Para Reyes Heroles, este es un tema que tiene hastiados a los mexicanos: “Sabemos y nos damos cuenta” de lo que sucede en materia de corrupción e impunidad, señala, “y vemos que no pasa nada”.

 

La situación responde, en parte, a un funcionamiento del sistema judicial que Reyes Heroles califica como “la carencia brutal de la aplicación de la ley”, tanto por el presupuesto que se le asigna —el monto de este año para todo el Poder Judicial en Veracruz, por ejemplo, equivale al 3,7 por ciento del monto para la cartera de Educación— como por la capacitación que han recibido los jueces, defensores y procuradores, así como por la falta de personal. “México necesita diez jueces más de los que tenemos hoy”, aseguró el politólogo.

La falta de recursos humanos es algo que busca solucionar el nuevo sistema penal, aunque la misma PGR ha indicado que el personal especializado todavía no cuenta con suficiente capacitación para la recopilación de pruebas. Políticos a nivel local y federal señalan que estas falencias han permitido dejar libre a posibles criminales, y que el cambio en el sistema acusatorio es responsable de un aumento de la violencia. (Un análisis estadístico sugiere que los datos no respaldan tal aseveración).

“Es un cambio de algo que lleva aplicándose más de 500 años, porque teníamos el sistema inquisitivo desde la conquista, y poco a poco es como vamos a ir generando el conocimiento de los operadores. Sí falta capacitación en algunos policías, servidores, defensores y jueces”, dijo el el experto en derecho penal Morales Brand, “pero considero que existen las herramientas adecuadas para lograr una aplicación adecuada del sistema”.

A las complicaciones con el nuevo sistema penal se suman retrasos en la aplicación del nuevo Sistema Nacional Anticorrupción (SNA). Cuando fue promulgado por el presidente Enrique Peña Nieto hace un año, el mandatario dijo que con él se erradicarían “los abusos de quienes no cumplen con la ley” y lo calificó como “un paso histórico en favor de una nueva cultura de la legalidad”. Pero desde entonces ha enfrentado frenos y trabas en varios frentes.

El fiscal anticorrupción, que por primera vez sería independiente del poder ejecutivo —la PGR es parte de la Secretaría de Gobernación— no ha sido nombrado e incluso se reveló que dos de los candidatos, ahora descalificados, se copiaron en una de las pruebas. Tampoco se han creado todos los organismos locales que deberían de existir a nivel local para complementar al sistema. El Comité de Participación Ciudadana, un órgano inédito en México que permitiría que la sociedad civil promueva políticas anticorrupción y vigilaría el funcionamiento del sistema, ha sido blanco de ataques; algunos políticos y comunicadores, por ejemplo, acusaron falsamente que sus integrantes fueron nombrados al cargo por amiguismo.

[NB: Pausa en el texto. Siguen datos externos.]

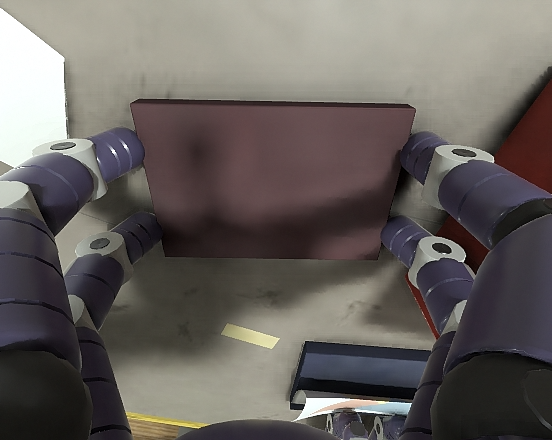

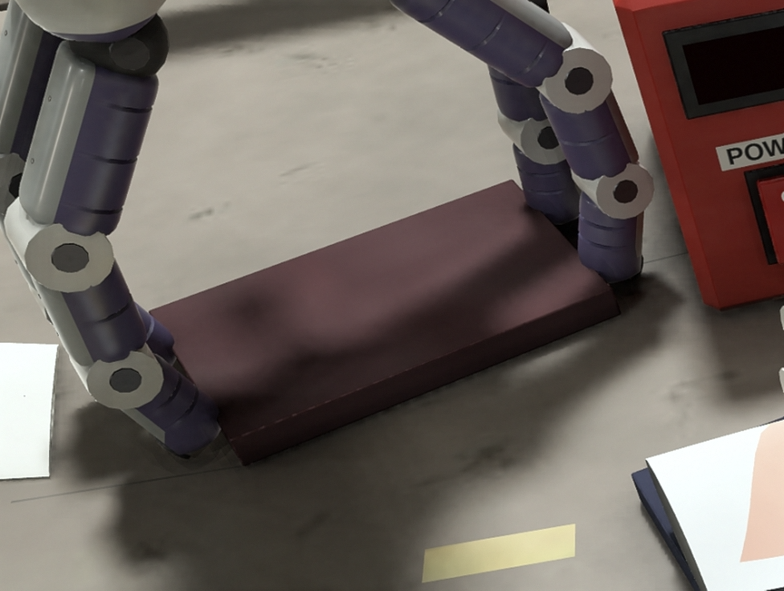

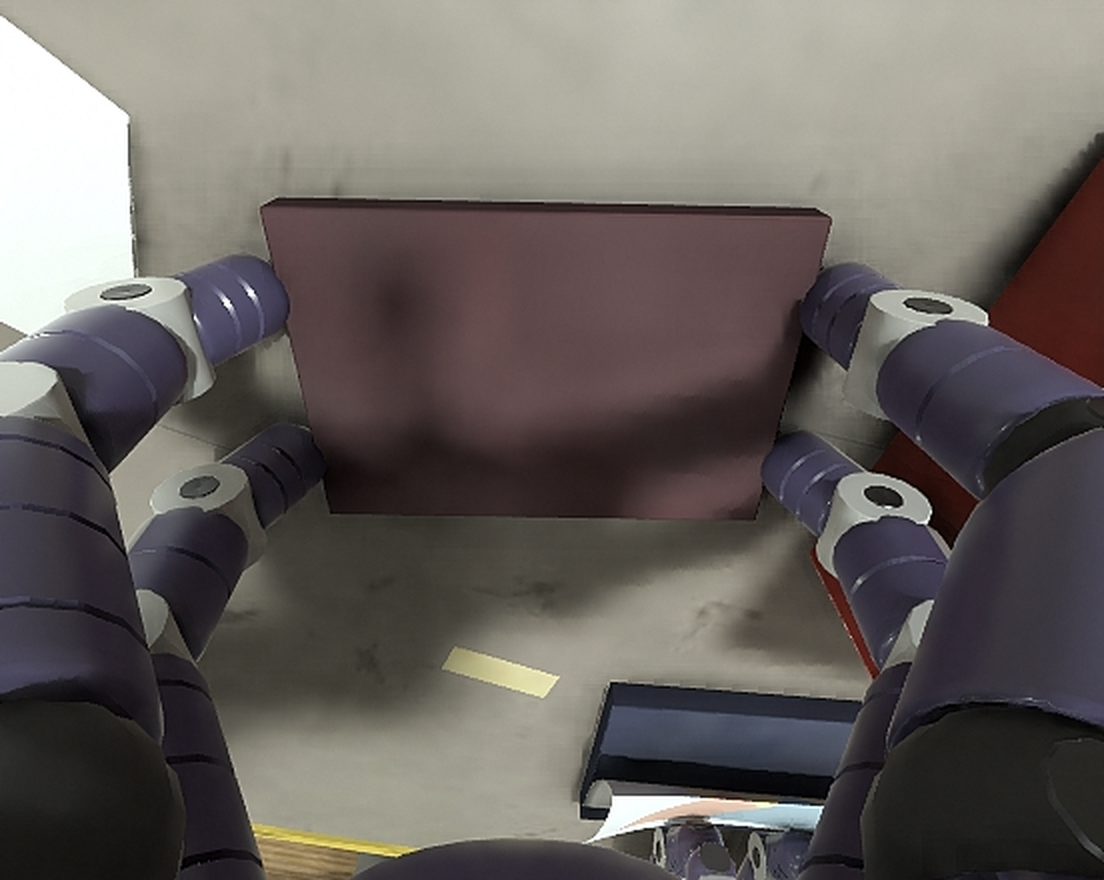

Es una señal de que los políticos a cargo de temas como el nombramiento del fiscal “no pueden ponerse de acuerdo, o de que lo están haciendo, pero específicamente para frenarlo”, opinó Reyes Heroles.

Sin embargo, el hecho de que exista el SNA ya es visto como algo positivo, sobre todo si desde ahora provoca tales reacciones en ciertos sectores públicos. “La buena noticia es que no hay vuelta atrás”, dijo recientemente Max Kaiser, el director anticorrupción del Instituto Mexicano para la Competitividad. “Somos más los que queremos hacer que esto funcione que las pocas personas que quieren hacer que falle”.

Y se toma como un hecho que las acciones anticorrupción seguirán siendo demandadas por los mexicanos, en particular de cara a las elecciones presidenciales de 2018.

“Esto ya no es asunto de voluntad política”, dijo Reyes Heroles, pues con un caso como el de Duarte o de otros funcionarios públicos acusados de desfalcos e ilegalidades similares, las diferentes ramas del gobierno —y los próximos integrantes de este— ya no tienen tanto margen de maniobra para quedarse sentados de manos: “Ahora hay un actor que es la opinión pública, que no se va a doblegar. Quien llegue a la presidencia, del color que sea, va a tener que seguir atendiéndola”.

Reyes Heroles añadió que, cuando la oficina de Transparencia México apenas fue instalada, en 1999, en algunos sondeos un tercio de la población mexicana llegó a opinar que la corrupción no era tan mala, pero que esa sociedad ha cambiado y ya no existe. “Es otro México y me da confianza de que ya nadie para esto”, señaló.